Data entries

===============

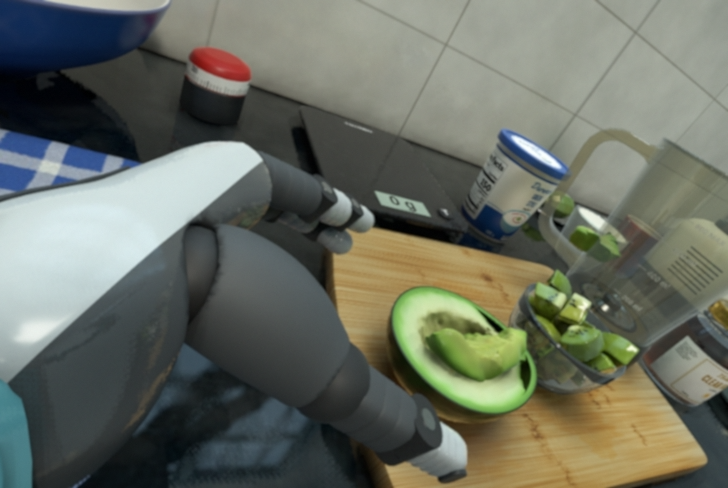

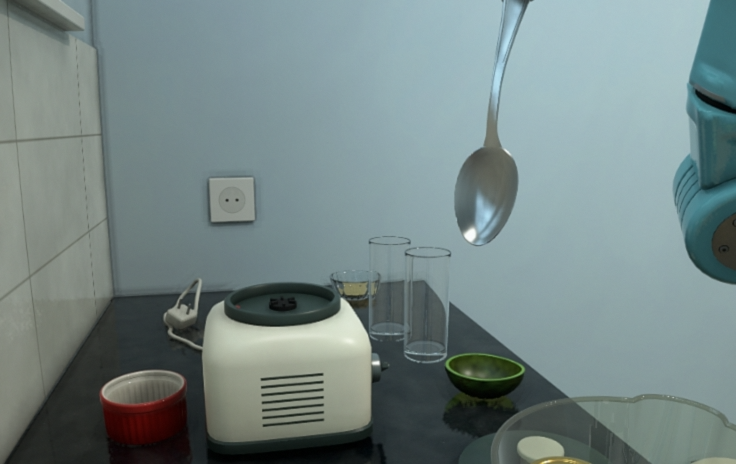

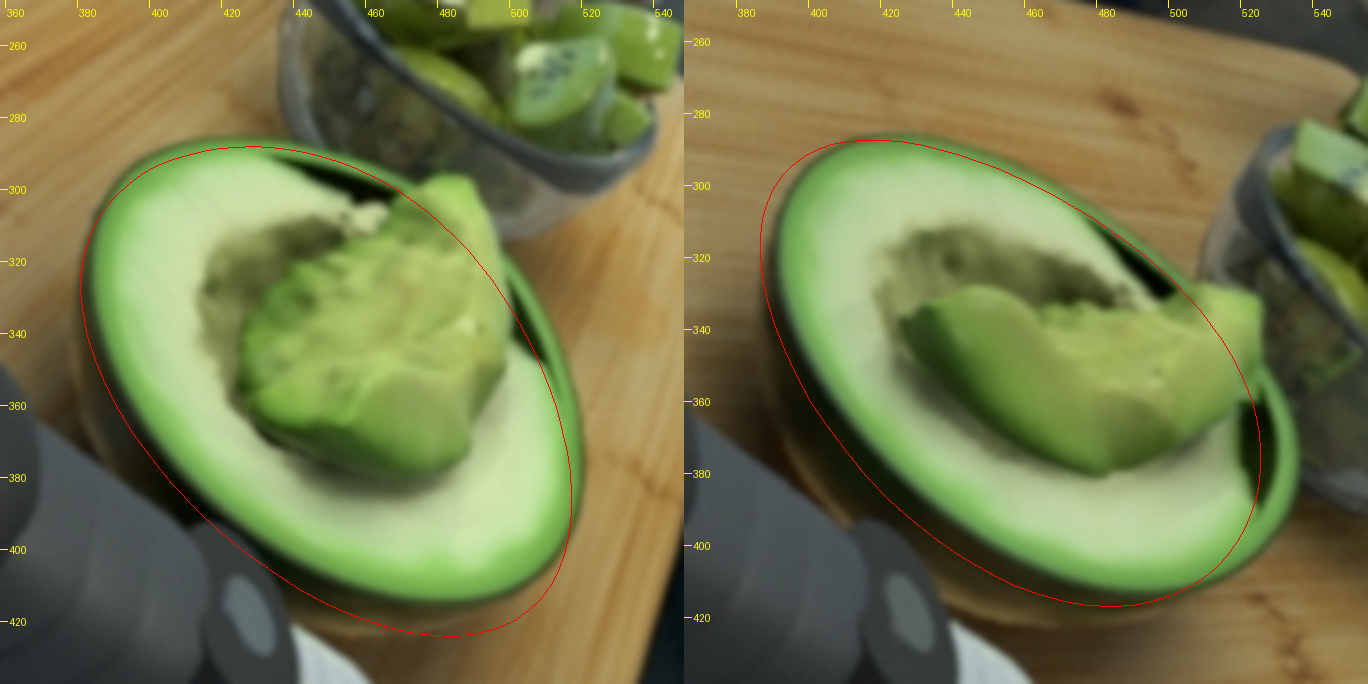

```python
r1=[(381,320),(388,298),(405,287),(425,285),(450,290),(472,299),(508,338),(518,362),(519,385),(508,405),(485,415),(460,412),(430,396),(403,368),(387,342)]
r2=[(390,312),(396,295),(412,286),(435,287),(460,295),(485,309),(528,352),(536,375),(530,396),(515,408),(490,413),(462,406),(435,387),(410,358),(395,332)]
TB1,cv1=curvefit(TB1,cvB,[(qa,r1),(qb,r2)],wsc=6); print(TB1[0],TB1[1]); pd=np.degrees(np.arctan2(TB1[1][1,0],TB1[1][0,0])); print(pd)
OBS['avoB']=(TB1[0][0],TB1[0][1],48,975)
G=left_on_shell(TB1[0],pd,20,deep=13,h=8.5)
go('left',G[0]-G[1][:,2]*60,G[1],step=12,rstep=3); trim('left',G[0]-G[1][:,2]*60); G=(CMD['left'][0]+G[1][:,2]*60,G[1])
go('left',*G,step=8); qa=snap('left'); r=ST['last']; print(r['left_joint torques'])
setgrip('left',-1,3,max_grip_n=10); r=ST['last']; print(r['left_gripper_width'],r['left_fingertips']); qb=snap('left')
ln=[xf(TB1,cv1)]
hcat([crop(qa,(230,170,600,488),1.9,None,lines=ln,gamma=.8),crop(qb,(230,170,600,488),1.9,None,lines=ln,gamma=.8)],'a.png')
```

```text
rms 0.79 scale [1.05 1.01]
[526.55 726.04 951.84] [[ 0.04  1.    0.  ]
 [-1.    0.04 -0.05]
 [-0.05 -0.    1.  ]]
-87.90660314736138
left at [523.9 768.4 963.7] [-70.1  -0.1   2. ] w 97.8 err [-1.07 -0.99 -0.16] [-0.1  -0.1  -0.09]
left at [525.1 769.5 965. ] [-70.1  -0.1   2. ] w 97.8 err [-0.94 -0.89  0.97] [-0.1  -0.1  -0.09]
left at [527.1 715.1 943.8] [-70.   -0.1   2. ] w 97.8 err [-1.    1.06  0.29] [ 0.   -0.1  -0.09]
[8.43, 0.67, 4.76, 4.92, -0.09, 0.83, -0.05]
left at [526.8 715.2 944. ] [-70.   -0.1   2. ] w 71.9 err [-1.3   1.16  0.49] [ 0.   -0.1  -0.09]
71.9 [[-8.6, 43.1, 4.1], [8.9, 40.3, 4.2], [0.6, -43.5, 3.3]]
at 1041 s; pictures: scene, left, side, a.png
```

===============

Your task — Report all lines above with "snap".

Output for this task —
go('left',*G,step=8); qa=snap('left'); r=ST['last']; print(r['left_joint torques'])
setgrip('left',-1,3,max_grip_n=10); r=ST['last']; print(r['left_gripper_width'],r['left_fingertips']); qb=snap('left')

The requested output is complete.